最後に、飛行時間の見積もりは、よい条件ではなく悪めの条件で組んでおくことが大切です。風が弱く、現場が空いていて、1回もやり直しがないという理想条件で段取りを組むと、少しのズレで全体が崩れます。逆に、多少の条件悪化や確認作業を織り込んだ計画であれば、現場は安定します。ドローン測量では、飛行時間を延ばすより、失敗しにくい運用をつくるほうが、実務成果につながりやすいのです。
まとめ
ドローン測量の飛行時間が足りるかどうかは、機体の表示上の数字だけでは判断できません。平坦な小規模現場なら1回の飛行で収まることもありますが、中規模の造成地、線状現場、高低差の大きい法面、土量管理を伴う広めの現場では、複数回飛行を前提に考えるほうが現実的です。特に実務では、飛行時間そのものよりも、必要な成果物を安全に取り切れるか、再飛行を減らせるか、地上作業とどう分担するかが重要になります。
つまり、ドローン測量で大切なのは「何分飛べる機体か」ではなく、「その現場に対して、何回で、どの範囲を、どの品質で押さえる設計ができるか」です。飛行時間に不安がある場合は、現場を細かく分けて見積もること、余裕のあるバッテリー計画にすること、撮影後の確認を現場で行うこと、この3つだけでも失敗は大きく減らせます。

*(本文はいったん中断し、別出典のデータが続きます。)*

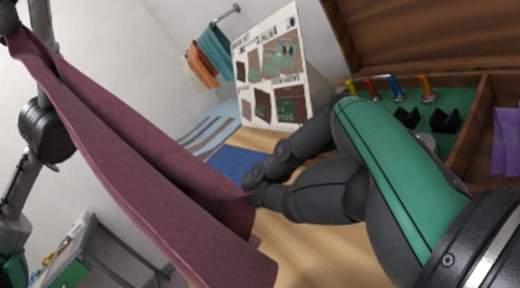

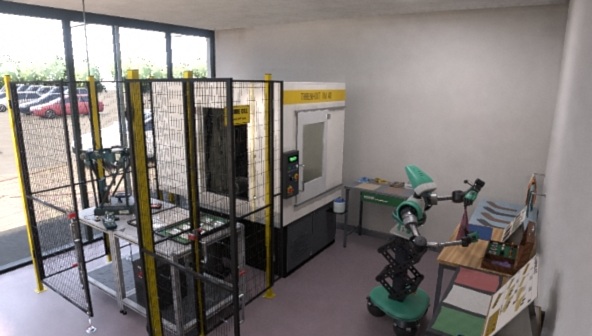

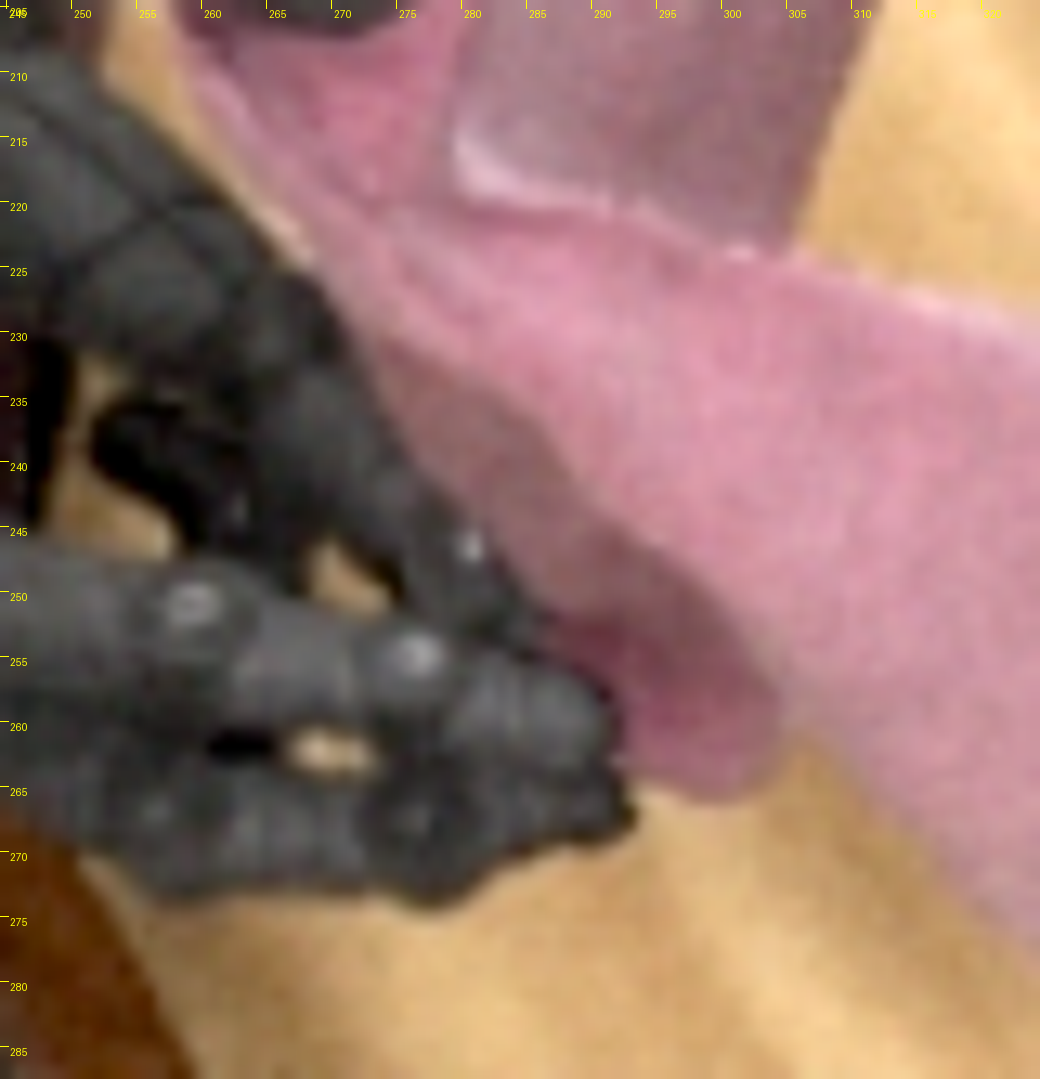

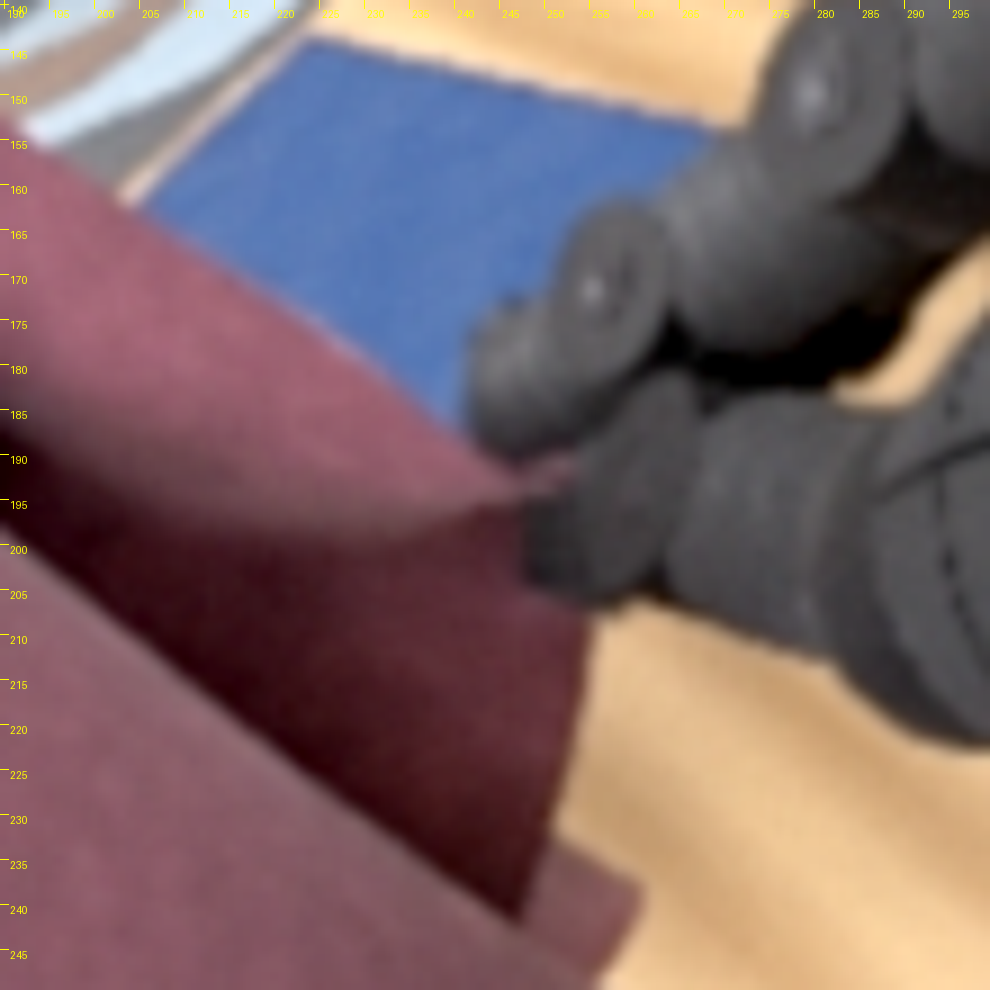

そして、実務でさらに効率を高めるなら、空からの取得と地上での補完をうまく組み合わせる発想が有効です。ドローンで広く素早く全体を押さえつつ、細部や補足点、高さ確認を地上で確実に取れるようにしておくと、飛行時間に余裕が生まれ、成果物の安定性も上がります。たとえば、LRTKのようなiPhone装着型GNSS高精度測位デバイスを併用すれば、現場で必要な点を機動的に押さえやすくなり、ドローン測量の弱点を補いやすくなります。飛行時間だけで悩むのではなく、現場全体の測り方を最適化する視点で考えることが、実務では最も効果的です。